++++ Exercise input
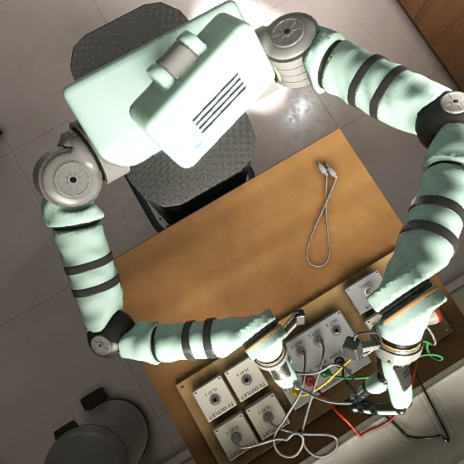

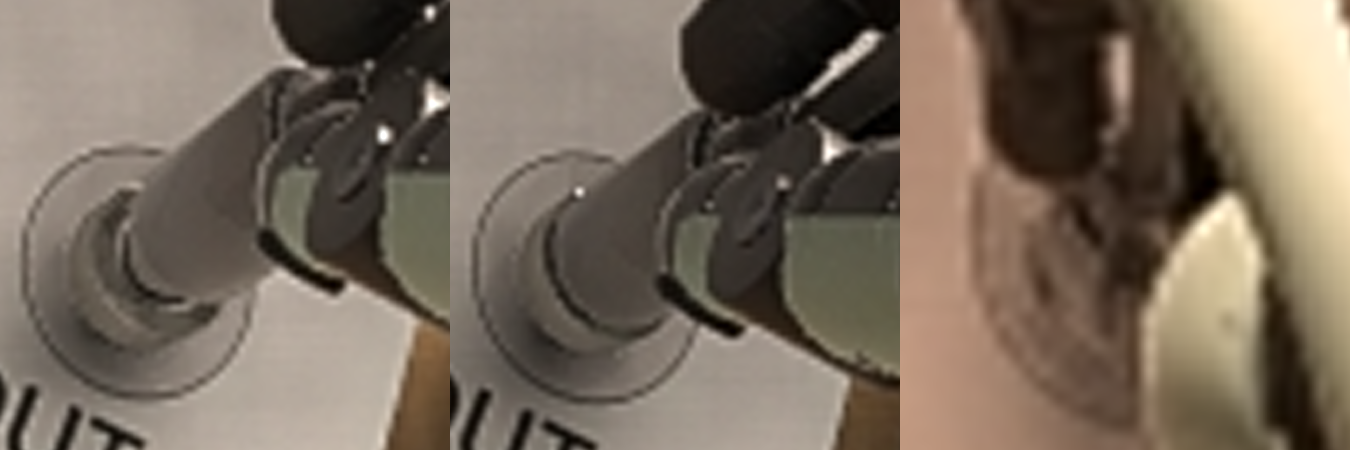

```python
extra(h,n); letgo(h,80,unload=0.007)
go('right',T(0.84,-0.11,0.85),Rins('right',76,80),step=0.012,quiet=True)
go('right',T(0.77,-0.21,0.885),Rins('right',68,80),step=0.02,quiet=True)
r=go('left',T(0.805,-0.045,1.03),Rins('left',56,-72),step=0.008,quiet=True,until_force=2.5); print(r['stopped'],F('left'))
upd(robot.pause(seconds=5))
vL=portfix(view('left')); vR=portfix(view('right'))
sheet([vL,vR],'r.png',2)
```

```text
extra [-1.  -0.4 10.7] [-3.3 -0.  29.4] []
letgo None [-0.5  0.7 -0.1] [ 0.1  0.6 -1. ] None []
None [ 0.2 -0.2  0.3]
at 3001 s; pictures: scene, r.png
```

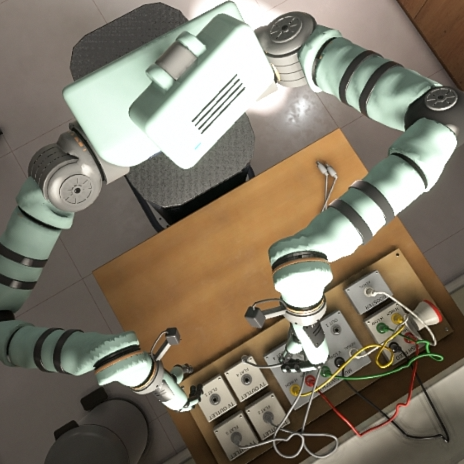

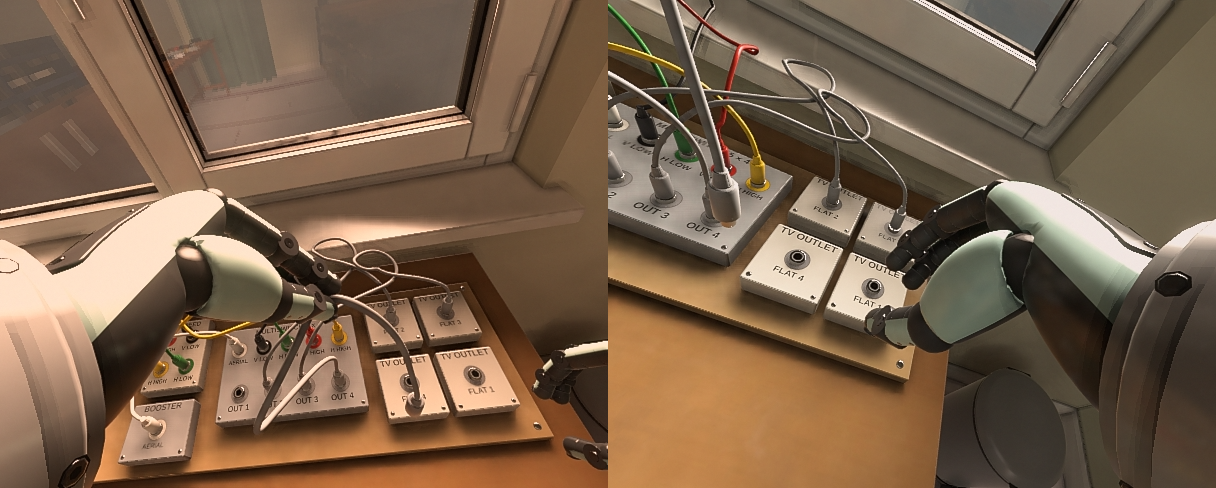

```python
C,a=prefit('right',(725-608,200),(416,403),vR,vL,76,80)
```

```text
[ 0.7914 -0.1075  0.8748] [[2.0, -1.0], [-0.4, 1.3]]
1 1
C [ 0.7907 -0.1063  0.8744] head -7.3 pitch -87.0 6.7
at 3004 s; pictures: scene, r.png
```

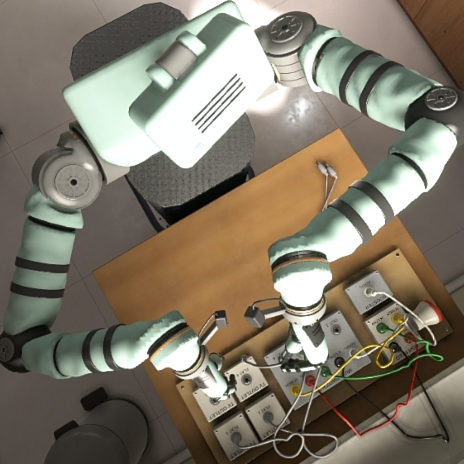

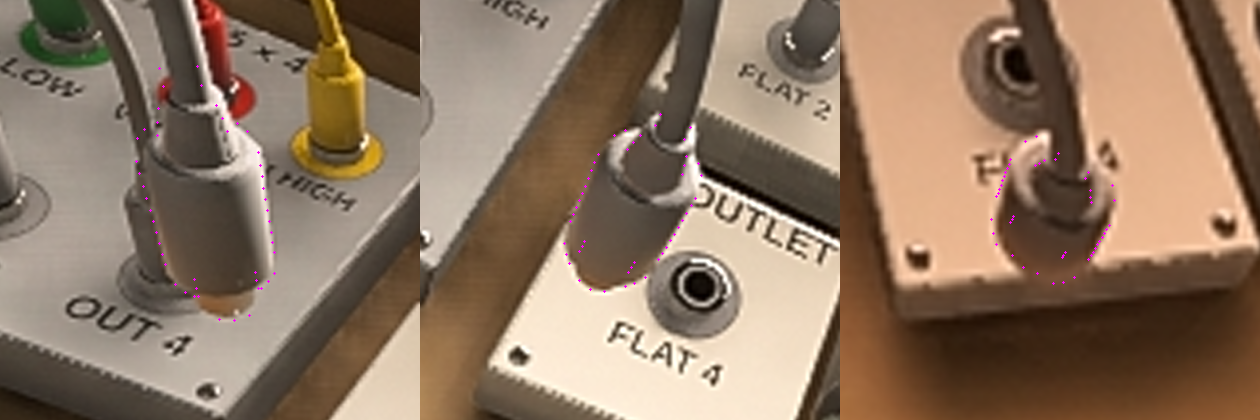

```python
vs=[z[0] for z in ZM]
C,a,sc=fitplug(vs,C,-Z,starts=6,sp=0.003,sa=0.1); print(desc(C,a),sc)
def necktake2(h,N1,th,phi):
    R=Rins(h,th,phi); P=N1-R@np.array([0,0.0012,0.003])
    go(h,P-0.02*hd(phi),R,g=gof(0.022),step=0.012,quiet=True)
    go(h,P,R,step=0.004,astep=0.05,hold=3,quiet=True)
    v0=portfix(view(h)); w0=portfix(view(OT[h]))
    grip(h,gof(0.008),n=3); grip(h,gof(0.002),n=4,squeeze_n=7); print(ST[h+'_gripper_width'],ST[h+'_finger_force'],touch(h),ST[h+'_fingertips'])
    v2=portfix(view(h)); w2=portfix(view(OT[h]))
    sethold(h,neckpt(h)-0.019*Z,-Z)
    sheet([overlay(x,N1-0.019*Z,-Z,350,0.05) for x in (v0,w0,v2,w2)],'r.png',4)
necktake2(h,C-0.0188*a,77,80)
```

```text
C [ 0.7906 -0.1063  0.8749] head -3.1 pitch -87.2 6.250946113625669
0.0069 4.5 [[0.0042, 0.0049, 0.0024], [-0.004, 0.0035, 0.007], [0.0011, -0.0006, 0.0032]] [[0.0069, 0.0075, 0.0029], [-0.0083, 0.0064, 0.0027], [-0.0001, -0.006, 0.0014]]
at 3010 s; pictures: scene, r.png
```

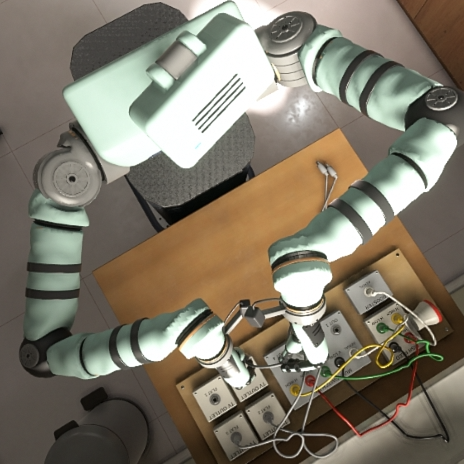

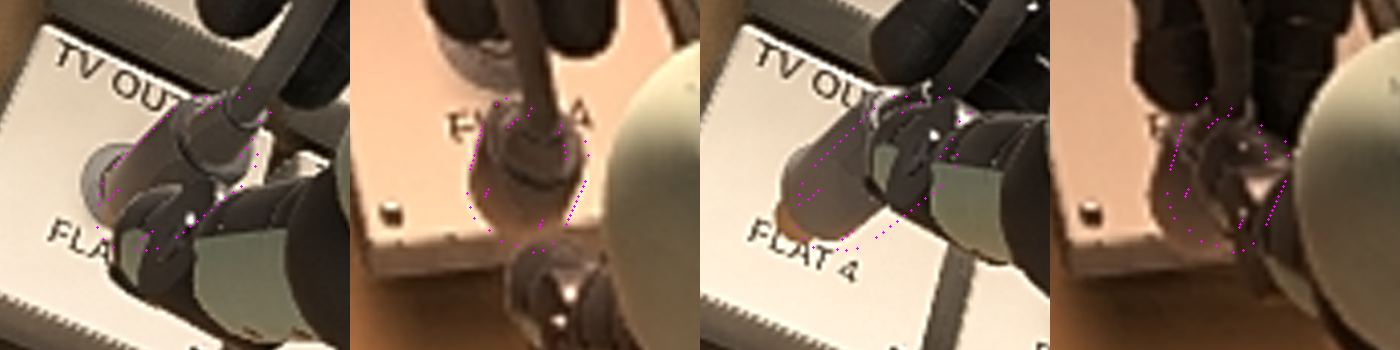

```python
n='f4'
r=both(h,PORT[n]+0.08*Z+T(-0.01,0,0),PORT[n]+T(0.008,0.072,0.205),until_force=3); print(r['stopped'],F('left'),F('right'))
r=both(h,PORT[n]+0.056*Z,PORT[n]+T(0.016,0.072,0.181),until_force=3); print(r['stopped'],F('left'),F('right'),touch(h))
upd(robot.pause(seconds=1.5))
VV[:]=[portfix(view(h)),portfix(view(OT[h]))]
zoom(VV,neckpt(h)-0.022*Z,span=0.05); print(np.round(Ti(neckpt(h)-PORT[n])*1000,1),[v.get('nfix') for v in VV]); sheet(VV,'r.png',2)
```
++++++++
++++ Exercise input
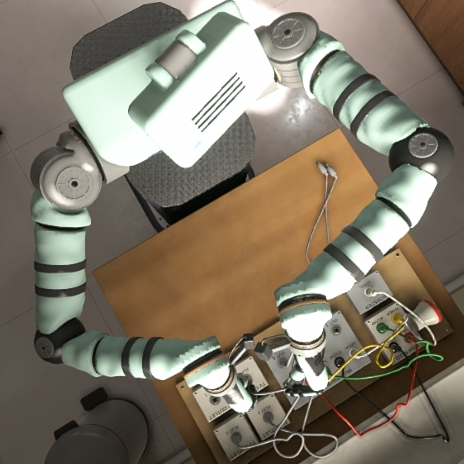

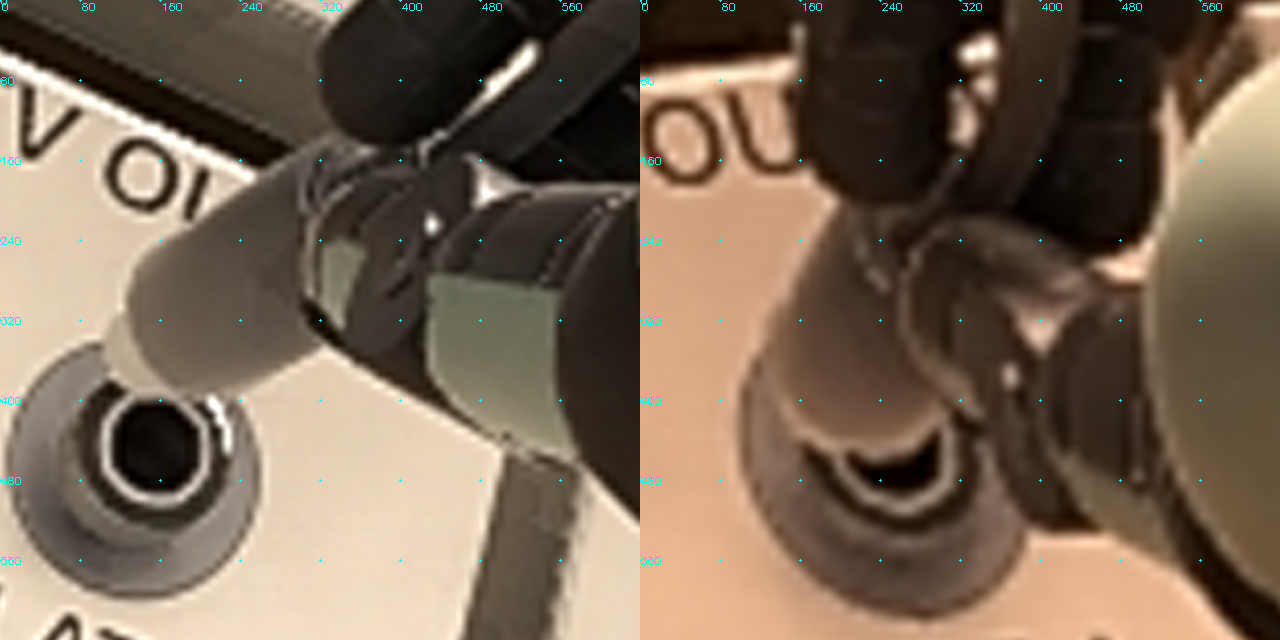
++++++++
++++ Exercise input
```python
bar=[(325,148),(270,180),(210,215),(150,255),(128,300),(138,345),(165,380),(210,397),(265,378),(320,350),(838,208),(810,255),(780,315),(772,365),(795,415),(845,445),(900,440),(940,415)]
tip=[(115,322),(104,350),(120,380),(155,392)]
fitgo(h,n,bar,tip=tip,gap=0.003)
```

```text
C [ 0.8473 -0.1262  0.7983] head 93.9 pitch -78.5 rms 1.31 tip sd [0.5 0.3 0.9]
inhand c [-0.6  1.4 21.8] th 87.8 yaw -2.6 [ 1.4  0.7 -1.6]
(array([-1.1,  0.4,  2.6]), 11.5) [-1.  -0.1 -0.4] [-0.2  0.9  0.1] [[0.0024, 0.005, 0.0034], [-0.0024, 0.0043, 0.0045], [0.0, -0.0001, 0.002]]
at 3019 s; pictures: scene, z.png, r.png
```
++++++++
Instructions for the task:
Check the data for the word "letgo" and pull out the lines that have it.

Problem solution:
extra(h,n); letgo(h,80,unload=0.007)
letgo None [-0.5  0.7 -0.1] [ 0.1  0.6 -1. ] None []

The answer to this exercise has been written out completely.